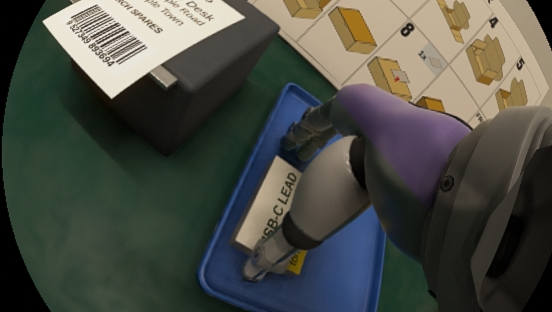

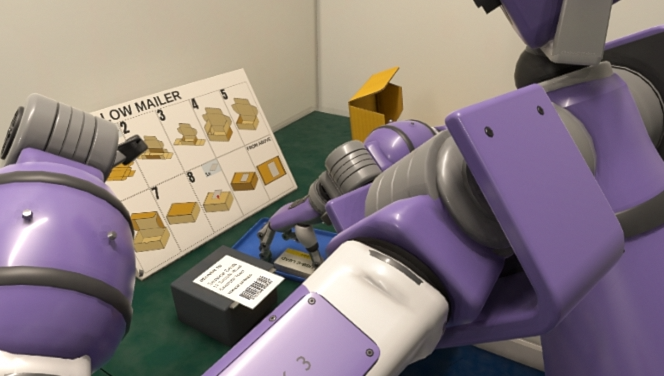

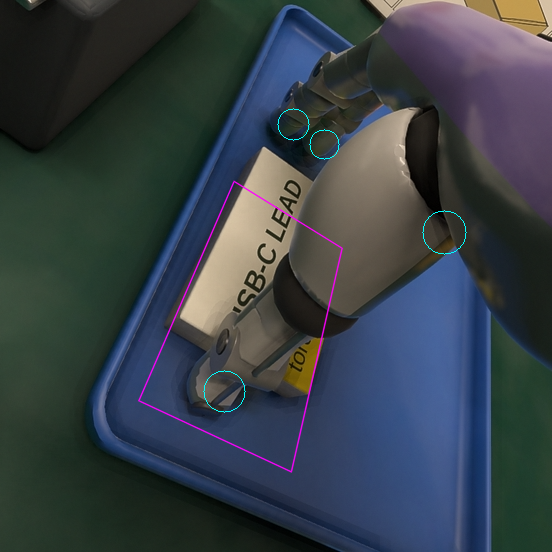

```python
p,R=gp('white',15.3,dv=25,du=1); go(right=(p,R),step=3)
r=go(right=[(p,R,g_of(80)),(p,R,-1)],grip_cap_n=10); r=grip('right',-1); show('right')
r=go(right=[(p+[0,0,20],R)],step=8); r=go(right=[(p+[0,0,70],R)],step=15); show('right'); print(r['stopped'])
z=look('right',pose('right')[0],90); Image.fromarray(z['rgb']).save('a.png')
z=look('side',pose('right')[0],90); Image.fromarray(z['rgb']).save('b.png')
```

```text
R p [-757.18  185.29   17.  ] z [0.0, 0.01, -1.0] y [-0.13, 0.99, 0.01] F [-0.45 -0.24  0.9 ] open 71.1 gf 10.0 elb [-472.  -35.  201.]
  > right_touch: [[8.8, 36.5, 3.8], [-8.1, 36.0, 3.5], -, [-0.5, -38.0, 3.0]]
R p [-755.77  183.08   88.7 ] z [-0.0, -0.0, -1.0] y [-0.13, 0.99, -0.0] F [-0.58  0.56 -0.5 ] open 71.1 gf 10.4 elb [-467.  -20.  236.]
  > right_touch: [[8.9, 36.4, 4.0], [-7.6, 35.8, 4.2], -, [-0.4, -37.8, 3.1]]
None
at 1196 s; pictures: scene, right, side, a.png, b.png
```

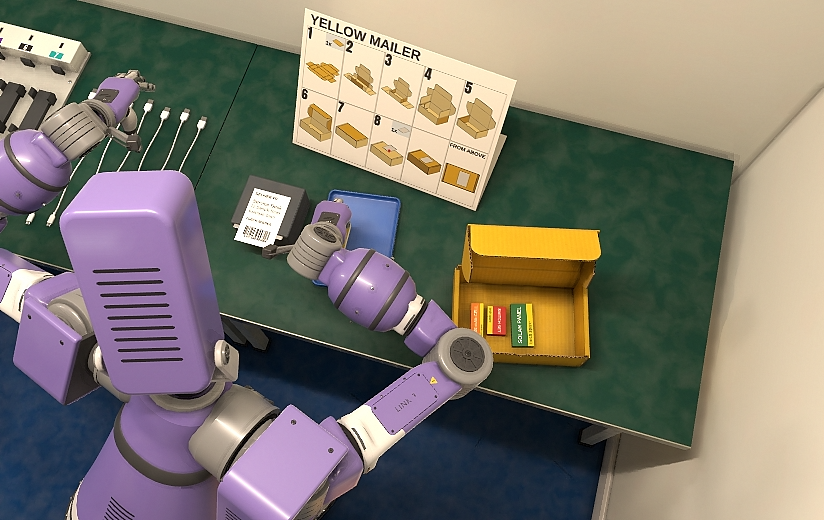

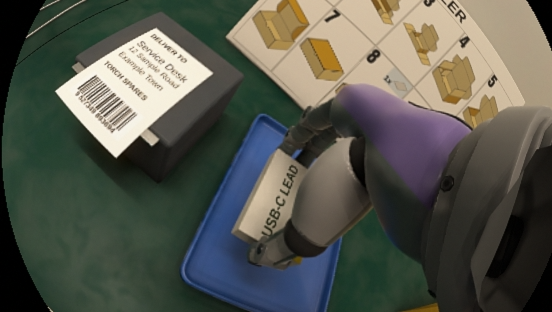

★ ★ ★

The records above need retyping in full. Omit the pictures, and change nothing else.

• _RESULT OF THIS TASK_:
```python
p,R=gp('white',15.3,dv=25,du=1); go(right=(p,R),step=3)
r=go(right=[(p,R,g_of(80)),(p,R,-1)],grip_cap_n=10); r=grip('right',-1); show('right')
r=go(right=[(p+[0,0,20],R)],step=8); r=go(right=[(p+[0,0,70],R)],step=15); show('right'); print(r['stopped'])
z=look('right',pose('right')[0],90); Image.fromarray(z['rgb']).save('a.png')
z=look('side',pose('right')[0],90); Image.fromarray(z['rgb']).save('b.png')
```

```text
R p [-757.18  185.29   17.  ] z [0.0, 0.01, -1.0] y [-0.13, 0.99, 0.01] F [-0.45 -0.24  0.9 ] open 71.1 gf 10.0 elb [-472.  -35.  201.]
  > right_touch: [[8.8, 36.5, 3.8], [-8.1, 36.0, 3.5], -, [-0.5, -38.0, 3.0]]
R p [-755.77  183.08   88.7 ] z [-0.0, -0.0, -1.0] y [-0.13, 0.99, -0.0] F [-0.58  0.56 -0.5 ] open 71.1 gf 10.4 elb [-467.  -20.  236.]
  > right_touch: [[8.9, 36.4, 4.0], [-7.6, 35.8, 4.2], -, [-0.4, -37.8, 3.1]]
None
at 1196 s; pictures: scene, right, side, a.png, b.png
```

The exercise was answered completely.